Hence, Spearman’s coefficients were calculated for elements content and heart mass as well as for elements content and previously presented indices [32] attributed to selected properties of FAs, calculated on the basis of the FA profiles in cardiac tissue. p-value ≤ 0.05 was considered significant.

5. Conclusions

The obtained results emphasize that dependencies among different elements in the body are complex and many different factors, such as diet, dietary supplements and physiological or pathological state, may influence them. All applied chemometric techniques, especially linear discriminant analysis, distinctly showed that the coexisting pathological process, to a greater extent than the applied diet supplementation with CLA or SAF, influences macro and microelements content in cardiac tissue. Induced changes include pronounced differences in macro- and microelements content in the myocardium of rats suffering from mammary tumors, which in turn may impinge on cardiac tissue condition and its susceptibility to injuries.
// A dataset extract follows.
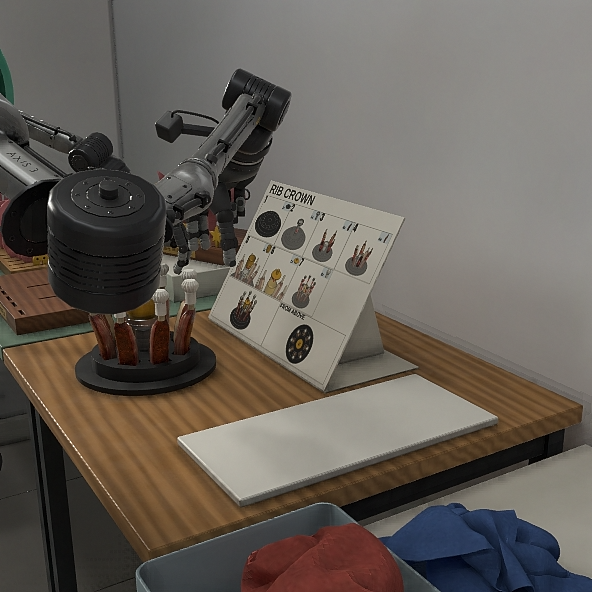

It is of great importance, especially for oncological patients, to monitor the minerals content, especially taking into account possible cardiologic complications. The obtained results also confirmed the antioxidant properties of CLA and their relationship with Se deposition.

Author Contributions

Conceptualization, A.B., M.B. and M.C.; methodology, A.B., M.B., T.L., A.R., E.B. and M.C.; software, A.B. and T.L.; validation, M.B. and A.R.; formal analysis, A.B., E.B. and M.C.; investigation, A.B., M.B. and A.R.; resources, A.B., M.B. and E.B.; data curation, A.R.; writing—original draft preparation, A.B. and M.B.; writing—review and editing, A.B., M.B., T.L., A.R., E.B. and M.C.; visualization, A.B. and M.B.; supervision, M.C.; project administration, A.B.; funding acquisition, M.C. All authors have read and agreed to the published version of the manuscript.

Funding

This work was supported by the statutory funds of the Kielanowski Institute of Animal Physiology and Nutrition, Polish Academy of Sciences.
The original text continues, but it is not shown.